LA VIDA Y MUERTE DE MARINA ABRAMOVIC: LA FIESTA DEL DOLOR Y LA CONFUSIÓN

Dolor, tristeza, rabia pero también desconcierto, sarcasmo y dolor, otra vez dolor. La muerte asoma por todos lados, desde el principio hasta el final. Pero no es la muerte lo más trágico de esta enumeración ni tampoco-aunque parezca imposible- lo más seguro. Al menos, no la muerte como la puede concebir cualquier ser humano.  Pero Marina Abramovic (Belgrado, Yugoslavia; 1946) no es cualquier ser humano y Robert Wilson no es un director como los demás. Por eso  ‘La vida y muerte de Marina Abramovic’ no es ni mucho menos una ópera al uso. No es para menos, jugando con esta bomba de relojería que son los sentimientos, Wilson no podía hacer otra cosa que no fuera lo que ha hecho.

Foto: El Economista

No hay que ser un experto para saber que no estamos ante una obra de teatro, ni ante un musical, tampoco ante una performance; es todo eso y más. Es la revisión de la ópera a través de los ojos del siglo XXI que mira atónito e incrédulo a los caducos y encorsetados géneros. Es, además de todo lo anterior, algo surrealista, teniendo en cuenta que se nos está contando la muerte de alguien que aún no la ha experimentado, al menos de forma física. También es engañosa, maniquea, por llamarla de alguna manera. Y es que seguro que la estricta educación de la madre de la protagonista la empujó al estado de angustia constante que se percibe en la obra, pero también es cierto que habría que ver a la chavalita con 16 años, en mitad de la serbia de las bombas y las purgas, colgada de una cuerda en pelota picada en casa.
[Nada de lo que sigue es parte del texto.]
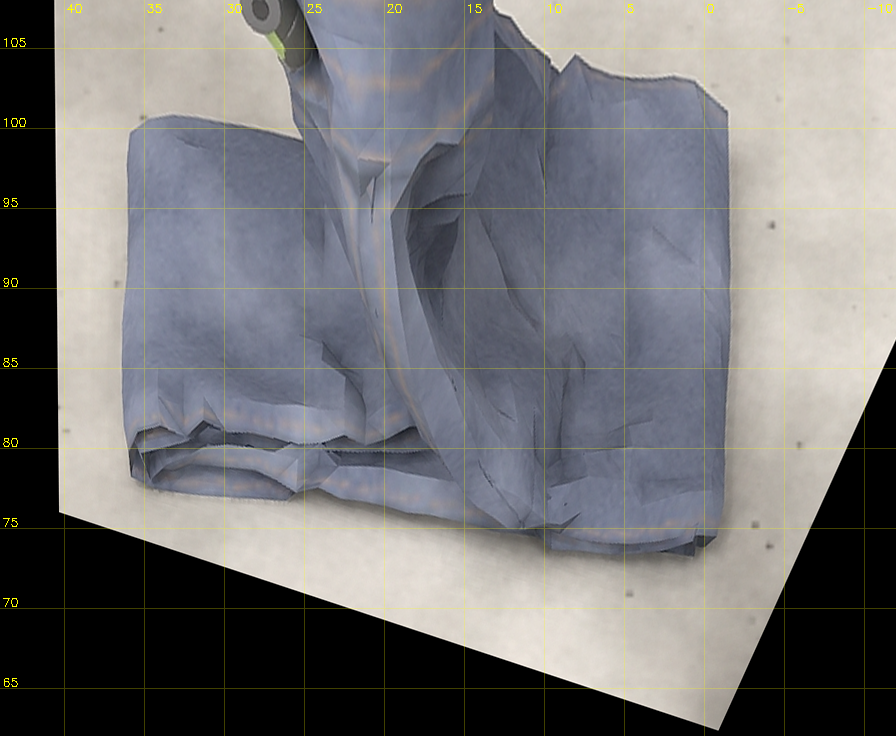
Pero, como iba diciendo, no es la muerte lo más trágico de este oratorio futurista, sino la existencia de ésta misma en vida. La intrusión de la muerte en el dolor o del dolor en la muerte, no se sabe muy bien, es el hilo conductor de la obra. Hilo conductor borroso para una obra que no lo es menos.
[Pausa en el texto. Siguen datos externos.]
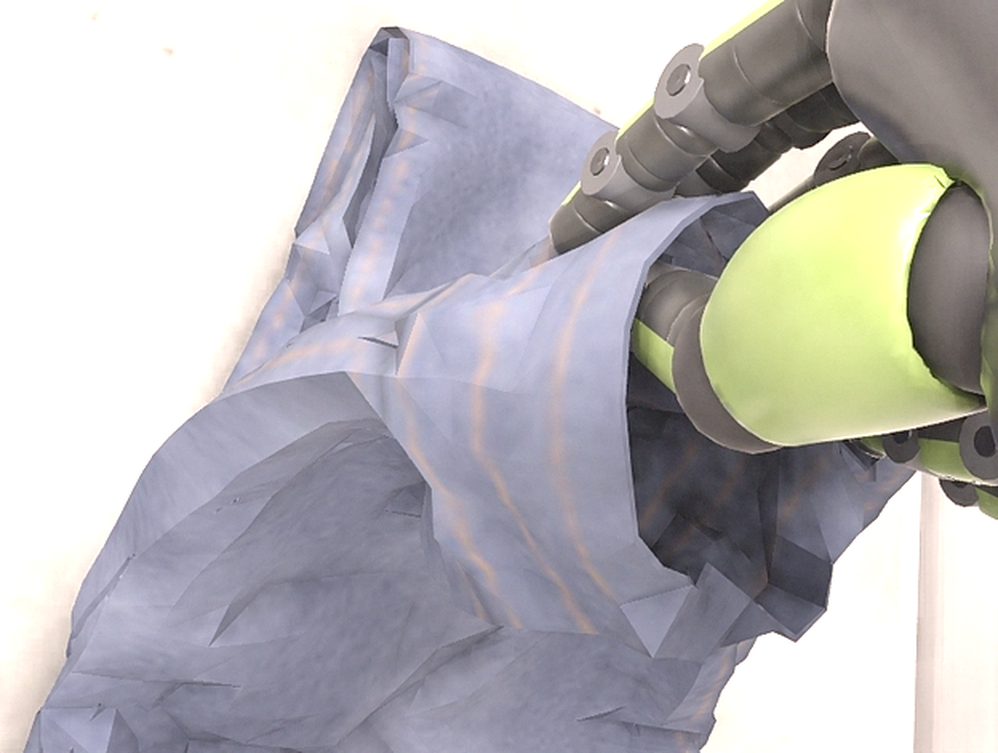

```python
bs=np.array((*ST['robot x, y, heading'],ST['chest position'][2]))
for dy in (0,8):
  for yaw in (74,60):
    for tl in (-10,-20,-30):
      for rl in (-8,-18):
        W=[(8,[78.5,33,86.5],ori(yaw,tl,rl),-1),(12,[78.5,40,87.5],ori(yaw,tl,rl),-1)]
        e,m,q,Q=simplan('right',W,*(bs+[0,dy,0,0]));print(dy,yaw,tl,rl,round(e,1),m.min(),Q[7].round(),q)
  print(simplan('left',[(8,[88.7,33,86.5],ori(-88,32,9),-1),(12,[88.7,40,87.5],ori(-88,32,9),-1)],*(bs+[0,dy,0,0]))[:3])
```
Foto: Willem Dafoe, La Vanguardia

Foto: Marina Abramovic y Antony Hegarty

Un pilar importante de este experimento son las canciones y también la voz de Antony Hegarty. El líder de Antony and The Jhonsons se encarga de la dirección musical junto a William Basinski y el resultado son sonidos de calidez desgarradora y sumamente lacrimosa. La modernidad de estos se contrapone a las folclóricas armonías procedentes de la tradición yugoslava que vienen de la mano del grupo Svetlana Spajic. La fuerza de Willem Dafoe, que ejerce de narrador, es insuperable. Con aires de David Bowie trasnochado lanza alguna  ironía al público que no hace otra cosa que subrayar el halo trágico de lo que se está contando. Todo ello, sucede mágicamente en el mismo escenario dónde hace algunos días actuaba Ricardo Muti y que pisará próximamente Plácido Domingo, El teatro Real de Madrid.

¡Ah! Y está el amor. El amor que se acaba transformando, si es que alguna vez dejó de serlo, en dolor.